The Wordsmith's Forge
Growing up, we played a lot of card games. Euchre. Spades. 500. Casino. Hearts. Up and Down the River. My parents taught me several of these by the time I was ten or eleven. From Junior High on, my friends all played in our spare time. We played a lot on Scouting weekends. When I was a Freshman in college, my buddy Bill Bogner and I won our Order of the Arrow Lodge Euchre championship.
I still like to play cards. And I play a lot of games with youth, whether on mission trips, retreats, or campouts. Lately, I’ve been getting a fearsome reputation as a Hearts player. My younger opponents want to know why I win so often.
Well, this is not the time or place for a seminar in card-playing strategy. But with Hearts, there is one significant choice to be made: Are you going to play to win,
or are you going to play not to lose?
You see, in Hearts, the low score wins. Points are bad. You want other people to get points. You get points for taking tricks with Hearts in them, or by taking the Queen of Spades in a trick; she’s worth 13 points in herself, whereas all the other Hearts are just worth one point apiece. So most people attempt to arrange their hand in such a way as to avoid taking tricks. If you never take a trick, you never take any points, right?

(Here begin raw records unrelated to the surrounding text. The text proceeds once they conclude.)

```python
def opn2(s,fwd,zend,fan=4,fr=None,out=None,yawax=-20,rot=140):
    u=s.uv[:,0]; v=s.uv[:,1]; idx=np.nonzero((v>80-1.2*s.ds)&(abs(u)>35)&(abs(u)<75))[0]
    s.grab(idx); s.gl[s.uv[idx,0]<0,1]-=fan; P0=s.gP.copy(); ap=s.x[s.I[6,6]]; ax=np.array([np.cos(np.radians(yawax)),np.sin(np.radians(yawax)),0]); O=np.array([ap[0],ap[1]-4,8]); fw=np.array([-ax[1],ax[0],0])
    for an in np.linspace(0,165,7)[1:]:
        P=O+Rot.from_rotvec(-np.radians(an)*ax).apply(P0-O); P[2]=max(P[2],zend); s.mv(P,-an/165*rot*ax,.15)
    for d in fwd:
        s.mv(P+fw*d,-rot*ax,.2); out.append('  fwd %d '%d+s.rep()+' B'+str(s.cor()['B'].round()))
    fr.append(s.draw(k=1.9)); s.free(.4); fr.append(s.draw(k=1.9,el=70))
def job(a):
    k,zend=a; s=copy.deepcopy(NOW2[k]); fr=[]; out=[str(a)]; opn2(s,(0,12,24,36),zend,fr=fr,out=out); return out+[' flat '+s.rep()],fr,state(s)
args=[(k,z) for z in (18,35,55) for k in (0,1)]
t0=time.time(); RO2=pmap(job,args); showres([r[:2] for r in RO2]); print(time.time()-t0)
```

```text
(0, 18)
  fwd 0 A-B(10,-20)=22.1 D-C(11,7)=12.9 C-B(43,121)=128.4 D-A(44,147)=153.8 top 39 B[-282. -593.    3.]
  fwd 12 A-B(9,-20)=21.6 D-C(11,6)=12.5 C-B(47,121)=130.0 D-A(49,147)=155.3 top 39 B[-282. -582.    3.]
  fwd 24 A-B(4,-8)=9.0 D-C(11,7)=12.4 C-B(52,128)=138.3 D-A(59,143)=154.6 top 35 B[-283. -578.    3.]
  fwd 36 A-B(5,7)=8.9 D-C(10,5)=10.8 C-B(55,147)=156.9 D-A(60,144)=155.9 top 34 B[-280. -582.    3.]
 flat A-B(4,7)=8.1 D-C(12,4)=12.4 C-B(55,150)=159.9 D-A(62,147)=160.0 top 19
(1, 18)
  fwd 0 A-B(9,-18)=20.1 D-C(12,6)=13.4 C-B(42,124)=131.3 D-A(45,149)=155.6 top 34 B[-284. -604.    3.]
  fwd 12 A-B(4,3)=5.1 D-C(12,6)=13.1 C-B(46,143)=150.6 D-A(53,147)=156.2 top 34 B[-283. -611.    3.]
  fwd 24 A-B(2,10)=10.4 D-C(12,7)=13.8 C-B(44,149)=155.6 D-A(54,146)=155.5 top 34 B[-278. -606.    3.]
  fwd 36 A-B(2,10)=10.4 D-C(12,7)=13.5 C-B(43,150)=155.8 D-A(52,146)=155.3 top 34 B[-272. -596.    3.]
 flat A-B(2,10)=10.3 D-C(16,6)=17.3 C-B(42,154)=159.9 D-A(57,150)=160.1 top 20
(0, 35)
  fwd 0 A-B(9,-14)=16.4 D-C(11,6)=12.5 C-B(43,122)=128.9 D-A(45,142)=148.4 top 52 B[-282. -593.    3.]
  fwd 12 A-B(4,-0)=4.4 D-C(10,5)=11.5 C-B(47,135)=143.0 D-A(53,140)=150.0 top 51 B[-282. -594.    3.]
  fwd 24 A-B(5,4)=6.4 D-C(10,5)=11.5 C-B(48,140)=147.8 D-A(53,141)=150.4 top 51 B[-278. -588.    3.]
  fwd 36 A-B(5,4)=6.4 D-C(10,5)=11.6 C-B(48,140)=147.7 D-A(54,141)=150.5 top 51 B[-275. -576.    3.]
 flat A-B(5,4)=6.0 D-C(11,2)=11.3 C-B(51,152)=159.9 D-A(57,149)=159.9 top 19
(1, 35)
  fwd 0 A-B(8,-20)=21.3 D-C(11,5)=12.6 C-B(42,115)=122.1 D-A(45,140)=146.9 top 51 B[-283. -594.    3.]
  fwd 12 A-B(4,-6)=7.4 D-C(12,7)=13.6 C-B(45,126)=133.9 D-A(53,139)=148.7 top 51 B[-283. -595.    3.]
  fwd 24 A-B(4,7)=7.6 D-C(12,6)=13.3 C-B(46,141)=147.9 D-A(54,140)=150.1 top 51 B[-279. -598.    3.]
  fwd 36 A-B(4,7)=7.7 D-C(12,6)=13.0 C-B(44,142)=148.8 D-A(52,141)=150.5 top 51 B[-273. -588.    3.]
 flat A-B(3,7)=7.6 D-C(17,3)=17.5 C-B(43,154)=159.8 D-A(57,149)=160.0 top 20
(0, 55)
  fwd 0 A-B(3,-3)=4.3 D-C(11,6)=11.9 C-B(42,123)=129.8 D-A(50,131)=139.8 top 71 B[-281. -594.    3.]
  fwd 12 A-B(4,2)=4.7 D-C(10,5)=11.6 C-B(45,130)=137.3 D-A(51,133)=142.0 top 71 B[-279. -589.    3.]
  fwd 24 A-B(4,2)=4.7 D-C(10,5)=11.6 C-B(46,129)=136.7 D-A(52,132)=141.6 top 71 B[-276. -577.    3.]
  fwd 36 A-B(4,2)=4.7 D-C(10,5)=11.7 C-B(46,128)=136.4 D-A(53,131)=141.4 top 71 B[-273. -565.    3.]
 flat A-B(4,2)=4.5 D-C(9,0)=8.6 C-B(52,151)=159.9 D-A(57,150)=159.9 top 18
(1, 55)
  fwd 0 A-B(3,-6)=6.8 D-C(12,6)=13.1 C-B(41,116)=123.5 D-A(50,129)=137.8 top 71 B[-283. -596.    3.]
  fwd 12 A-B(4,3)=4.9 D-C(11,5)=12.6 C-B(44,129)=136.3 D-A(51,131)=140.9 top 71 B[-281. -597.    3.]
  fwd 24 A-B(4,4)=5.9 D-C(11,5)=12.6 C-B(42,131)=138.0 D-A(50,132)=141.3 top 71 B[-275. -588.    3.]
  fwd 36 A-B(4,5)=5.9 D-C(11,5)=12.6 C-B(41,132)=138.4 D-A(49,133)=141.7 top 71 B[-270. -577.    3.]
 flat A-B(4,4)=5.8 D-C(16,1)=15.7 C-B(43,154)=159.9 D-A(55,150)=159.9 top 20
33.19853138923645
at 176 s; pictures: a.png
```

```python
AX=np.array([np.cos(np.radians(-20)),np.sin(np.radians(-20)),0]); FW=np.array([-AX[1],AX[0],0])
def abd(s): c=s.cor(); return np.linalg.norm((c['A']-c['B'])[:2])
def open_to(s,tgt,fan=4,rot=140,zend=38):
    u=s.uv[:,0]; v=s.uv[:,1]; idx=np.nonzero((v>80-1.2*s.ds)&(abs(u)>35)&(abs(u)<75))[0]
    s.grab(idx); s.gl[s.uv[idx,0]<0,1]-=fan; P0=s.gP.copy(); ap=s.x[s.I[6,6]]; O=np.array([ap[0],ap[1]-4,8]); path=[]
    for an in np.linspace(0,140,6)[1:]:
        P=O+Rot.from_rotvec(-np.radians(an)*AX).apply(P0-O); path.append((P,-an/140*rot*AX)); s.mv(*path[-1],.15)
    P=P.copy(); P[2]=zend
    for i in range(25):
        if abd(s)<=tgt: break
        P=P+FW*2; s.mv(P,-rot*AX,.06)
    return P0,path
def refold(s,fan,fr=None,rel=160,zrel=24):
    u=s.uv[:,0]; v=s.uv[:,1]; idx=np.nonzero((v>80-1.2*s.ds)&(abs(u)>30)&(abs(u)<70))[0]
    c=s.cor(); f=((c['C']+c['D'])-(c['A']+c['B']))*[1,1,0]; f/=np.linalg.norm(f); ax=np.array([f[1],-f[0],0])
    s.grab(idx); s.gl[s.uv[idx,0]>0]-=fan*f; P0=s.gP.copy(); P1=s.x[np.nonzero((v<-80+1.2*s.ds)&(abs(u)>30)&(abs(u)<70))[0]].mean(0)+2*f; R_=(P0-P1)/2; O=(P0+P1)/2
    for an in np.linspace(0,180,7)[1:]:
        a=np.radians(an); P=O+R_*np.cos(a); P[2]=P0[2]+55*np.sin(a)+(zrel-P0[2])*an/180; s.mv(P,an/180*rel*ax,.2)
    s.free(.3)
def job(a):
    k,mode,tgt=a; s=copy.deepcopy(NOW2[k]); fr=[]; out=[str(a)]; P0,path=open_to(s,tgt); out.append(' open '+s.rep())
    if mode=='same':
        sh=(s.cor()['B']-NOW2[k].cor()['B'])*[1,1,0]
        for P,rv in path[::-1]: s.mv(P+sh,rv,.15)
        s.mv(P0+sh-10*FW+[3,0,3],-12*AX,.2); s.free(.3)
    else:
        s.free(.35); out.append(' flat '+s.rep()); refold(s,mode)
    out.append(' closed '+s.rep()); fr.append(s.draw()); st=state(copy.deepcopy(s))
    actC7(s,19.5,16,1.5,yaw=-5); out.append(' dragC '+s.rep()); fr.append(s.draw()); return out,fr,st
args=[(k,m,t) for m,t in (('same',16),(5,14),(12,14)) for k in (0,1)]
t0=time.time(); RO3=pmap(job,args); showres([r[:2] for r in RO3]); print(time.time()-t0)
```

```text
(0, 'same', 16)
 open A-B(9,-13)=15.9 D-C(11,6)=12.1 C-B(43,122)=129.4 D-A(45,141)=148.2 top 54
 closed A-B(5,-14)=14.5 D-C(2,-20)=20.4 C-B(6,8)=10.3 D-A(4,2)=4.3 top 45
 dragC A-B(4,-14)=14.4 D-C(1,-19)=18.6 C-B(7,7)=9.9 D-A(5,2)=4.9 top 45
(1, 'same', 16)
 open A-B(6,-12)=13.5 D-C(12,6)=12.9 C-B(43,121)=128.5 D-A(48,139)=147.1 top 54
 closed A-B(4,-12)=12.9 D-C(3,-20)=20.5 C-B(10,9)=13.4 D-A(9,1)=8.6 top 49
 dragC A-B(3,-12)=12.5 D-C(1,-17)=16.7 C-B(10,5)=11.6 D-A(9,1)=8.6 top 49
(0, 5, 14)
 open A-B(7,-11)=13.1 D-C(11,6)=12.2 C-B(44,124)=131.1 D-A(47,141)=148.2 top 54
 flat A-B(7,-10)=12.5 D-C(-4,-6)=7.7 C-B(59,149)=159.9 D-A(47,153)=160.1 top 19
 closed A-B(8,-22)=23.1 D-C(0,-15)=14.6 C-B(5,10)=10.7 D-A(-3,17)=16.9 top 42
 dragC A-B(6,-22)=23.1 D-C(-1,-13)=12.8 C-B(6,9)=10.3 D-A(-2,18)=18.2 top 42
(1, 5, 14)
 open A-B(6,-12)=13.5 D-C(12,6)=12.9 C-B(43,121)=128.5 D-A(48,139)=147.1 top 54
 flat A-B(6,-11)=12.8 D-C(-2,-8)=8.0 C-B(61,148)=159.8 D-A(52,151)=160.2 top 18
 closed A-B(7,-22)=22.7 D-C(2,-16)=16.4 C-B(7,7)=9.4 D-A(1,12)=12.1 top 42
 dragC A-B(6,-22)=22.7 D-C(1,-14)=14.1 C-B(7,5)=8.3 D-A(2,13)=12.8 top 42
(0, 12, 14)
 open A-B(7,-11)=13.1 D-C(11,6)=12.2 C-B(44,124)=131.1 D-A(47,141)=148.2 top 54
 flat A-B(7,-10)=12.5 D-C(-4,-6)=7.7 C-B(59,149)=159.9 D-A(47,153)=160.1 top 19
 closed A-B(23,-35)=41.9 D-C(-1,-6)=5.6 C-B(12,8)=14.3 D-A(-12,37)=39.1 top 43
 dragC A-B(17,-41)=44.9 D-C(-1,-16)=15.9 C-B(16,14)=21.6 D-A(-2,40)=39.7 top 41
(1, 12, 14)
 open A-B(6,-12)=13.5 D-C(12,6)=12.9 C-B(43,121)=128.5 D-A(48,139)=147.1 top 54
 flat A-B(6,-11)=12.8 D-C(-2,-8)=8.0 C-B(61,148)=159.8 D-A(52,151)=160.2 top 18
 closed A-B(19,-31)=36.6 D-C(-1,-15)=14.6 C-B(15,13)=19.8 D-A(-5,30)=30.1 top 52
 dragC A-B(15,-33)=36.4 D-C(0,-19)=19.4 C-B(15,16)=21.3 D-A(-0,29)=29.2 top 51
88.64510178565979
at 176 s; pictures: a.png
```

But just dodging and weaving, trying to avoid bad stuff, is not a winning strategy. If you’re playing to win, you have to take tricks as well as avoid them. You want to dictate who gets the points, and that means you have to control when and how certain cards get played. And since the fastest way to give points to other players is to take all 26 points yourself (in which case you get zero and they all get 26), you need to think about how to take all the tricks with points in them (called “shooting the moon”).
A high-risk strategy can backfire, of course. Being willing to take points means sometimes you take a lot
of them. But as a general rule, you can’t count on stumbling into a win because other people messed up more. The way to win is to control the game, and that means you have to lead. And be willing to accept failure as well as success.
There’s a lot of people playing the church game who are playing it not to lose. They’re afraid of playing to win. Oh, they’d like to win. They’d like to see the church grow, they’d like to accomplish big things — but they’re afraid of failing, or of making people mad, or of getting stuck in the lead. They don’t want the responsibility. And so, of course, they rarely win. But there’s another name for not winning. It’s called “losing.”
Things don’t stay the same if you refuse to try. They get worse. Sometimes slowly, sometimes swiftly. But if you’re not winning, then you’re losing. Me, I’m playing to win. How about you?
Do you not know that in a race all the runners compete, but only one receives the prize? So run that you may obtain it (1 Corinthians 9:24).